As pinturas são canções que são vídeos

Obras de António Olaio na Culturgest de Lisboa, numa exposição onde em que a dimensão plástica não é "inimiga" da reflexão conceptual.

É logo na primeira sala que a ideia de performatividade se revela em "Brrrrain", exposição consagrada a António Olaio (1963, Sá da Bandeira, Angola) na Culturgest, com curadoria de Miguel Wandschneider. Dispostos lado a lado, três ecrãs mostram, cada um, imagens de performances: no Centre Georges Pompidou, em Paris, em 1984; na Galeria dos Milagres, em Coimbra, dois anos depois; e, finalmente, num contexto um pouco mais ambíguo, um concerto, nos anos 90, dos Repórter Estrábico, grupo que o próprio António Olaio integrou enquanto cantor e letrista até 1993. Em todos, a mesma dança, quase imóvel, risível, que não sai do sítio; uma imagem fixa, uma performance. (sobre outras relações entre as performances artística e musical vale a pena ler "A Brief History of The Audience", de Robert Nickas, publicado em "Prières Américaines", Editions Les Presses du Réel, França, 2002).

É a partir dessa presença que "Braain" parte para propor o seu fim: relacionar, no mesmo espaço, as pinturas e os vídeos de António Olaio, sublinhando genealogias, circulações, projecções. Como um diálogo reflexivo entre corpo e palavras, telas e canções, pinturas e vídeos (que são também, frequentemente, videoclips, mas já lá vamos).

Atente-se na série de 11 pinturas realizadas entre 1993-1994. Visualmente atraentes, "curtas", coloridas, por vezes grotescas, com títulos que parecem servir de legendas ("Potato Farm", "Rosebud" ou "What do You Want for Xmas?"), exibem um estilo figurativo que evoca não só a própria pintura mas também o repertório visual da cultura de massas. Numa sala contígua, o artista empresta depois os mesmos títulos a uma série de vídeos, datados de 1994, em que canta sobre melodias preexistentes ("readymades"). As letras são suas e usa a voz não para falar, mas para cantar. Torna-se cantor (performer), sem deixar de ser artista.

A montagem irrepreensível de "Brrrrain" facilita a leitura destes "movimentos". As paredes onde se penduram as pinturas confrontam as salas escuras dos vídeos (veja-se, por exemplo, a série de 11 quadros "Bambi Is In Jail", realizada entre 1996 e 1997, e o vídeo homónimo de 1997) enquanto os ecos das canções se escutam nos corredores.

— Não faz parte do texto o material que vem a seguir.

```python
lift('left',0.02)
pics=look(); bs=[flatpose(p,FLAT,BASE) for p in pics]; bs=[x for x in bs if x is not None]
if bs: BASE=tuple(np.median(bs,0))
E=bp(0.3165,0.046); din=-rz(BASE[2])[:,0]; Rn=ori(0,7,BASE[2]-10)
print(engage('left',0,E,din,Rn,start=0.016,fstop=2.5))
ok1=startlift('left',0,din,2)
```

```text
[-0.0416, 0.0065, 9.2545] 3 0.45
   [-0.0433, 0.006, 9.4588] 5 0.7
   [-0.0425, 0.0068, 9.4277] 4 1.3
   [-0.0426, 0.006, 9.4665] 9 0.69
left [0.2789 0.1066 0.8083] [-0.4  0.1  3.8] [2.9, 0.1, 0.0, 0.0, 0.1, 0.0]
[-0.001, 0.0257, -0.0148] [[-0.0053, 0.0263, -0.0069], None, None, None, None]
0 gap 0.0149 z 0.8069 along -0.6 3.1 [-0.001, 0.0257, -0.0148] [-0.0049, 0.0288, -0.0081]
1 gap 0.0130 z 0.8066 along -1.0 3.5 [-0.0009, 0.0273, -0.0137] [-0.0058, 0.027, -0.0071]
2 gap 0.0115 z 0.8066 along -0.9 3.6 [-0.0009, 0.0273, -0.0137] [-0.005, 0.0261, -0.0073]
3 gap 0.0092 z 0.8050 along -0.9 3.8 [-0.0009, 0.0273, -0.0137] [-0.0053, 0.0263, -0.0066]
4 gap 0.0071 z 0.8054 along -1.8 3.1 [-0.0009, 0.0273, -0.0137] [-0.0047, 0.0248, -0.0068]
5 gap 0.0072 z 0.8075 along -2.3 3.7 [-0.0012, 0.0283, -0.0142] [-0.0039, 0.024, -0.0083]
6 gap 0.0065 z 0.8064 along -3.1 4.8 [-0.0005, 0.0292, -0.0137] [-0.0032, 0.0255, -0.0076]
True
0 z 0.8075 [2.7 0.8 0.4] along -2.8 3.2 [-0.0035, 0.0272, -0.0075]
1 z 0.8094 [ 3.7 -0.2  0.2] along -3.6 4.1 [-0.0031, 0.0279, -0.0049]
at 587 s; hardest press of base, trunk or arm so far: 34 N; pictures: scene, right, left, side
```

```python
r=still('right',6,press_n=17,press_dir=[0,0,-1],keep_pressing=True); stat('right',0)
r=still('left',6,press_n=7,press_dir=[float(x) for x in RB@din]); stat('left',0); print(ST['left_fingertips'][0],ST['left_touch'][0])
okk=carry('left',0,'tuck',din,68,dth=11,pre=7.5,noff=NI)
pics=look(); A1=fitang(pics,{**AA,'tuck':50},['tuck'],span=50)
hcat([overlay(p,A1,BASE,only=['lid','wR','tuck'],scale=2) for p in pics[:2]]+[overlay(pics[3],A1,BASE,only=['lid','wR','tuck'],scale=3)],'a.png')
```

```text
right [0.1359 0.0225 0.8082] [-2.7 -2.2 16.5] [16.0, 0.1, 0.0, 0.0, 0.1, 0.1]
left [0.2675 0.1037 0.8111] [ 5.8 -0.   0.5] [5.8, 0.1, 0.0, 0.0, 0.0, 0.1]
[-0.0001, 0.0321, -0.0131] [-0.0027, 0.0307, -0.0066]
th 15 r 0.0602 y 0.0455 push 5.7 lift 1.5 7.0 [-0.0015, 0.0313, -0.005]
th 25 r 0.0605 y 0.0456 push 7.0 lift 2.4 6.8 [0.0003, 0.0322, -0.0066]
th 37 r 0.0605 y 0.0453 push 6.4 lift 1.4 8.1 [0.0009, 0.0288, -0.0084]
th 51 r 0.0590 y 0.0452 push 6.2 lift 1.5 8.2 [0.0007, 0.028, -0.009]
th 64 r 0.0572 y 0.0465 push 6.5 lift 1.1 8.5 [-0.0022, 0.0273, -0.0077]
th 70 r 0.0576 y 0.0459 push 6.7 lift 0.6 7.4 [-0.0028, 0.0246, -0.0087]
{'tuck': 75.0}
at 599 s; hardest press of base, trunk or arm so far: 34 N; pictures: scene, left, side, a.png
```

O ridículo, a caricatura e o humor estão quase sempre presentes na obra do artista, em particular nos motivos das performances musicais, mas também na pintura ("Auto-retrato", 2007) - o que não impede, pelo contrário, o surgimento de uma ironia conciliadora em "What Happened to Henri Matisse?", onde Duchamp pergunta pelo autor de "La Femme au Chapeau", porventura saudoso da sensualidade das cores (cores que, diga-se, Olaio "leva", para nosso prazer, aos seus quadros), ou de uma interrogação meditada dirigida ao conceito de saber fazer em "I Think Differently Now That I Can Paint (#1)", de 2003.

É no contexto desta atitude que deve ser entendida a citação que o artista faz do videoclip, já com a colaboração de João Taborda, a partir de 1995. Com efeito, os vídeos produzidos a partir desse ano incluem com frequência um músico (o próprio João Taborda) e aproximam-se daquele formato audiovisual (é mais evidente a omnipresença da canção); ao mesmo tempo, porém, assumem a qualidade decorativa da pintura e são - na sua dimensão escrita, enquanto "letras" - como que "alternativas" imaginárias às teorias da arte ("Pictures Are Not Movies", 2005). Ou, se quiserem, apenas canções que podem sem trauteadas, como se estivéssemos a ouvir/ver performances no nosso cérebro.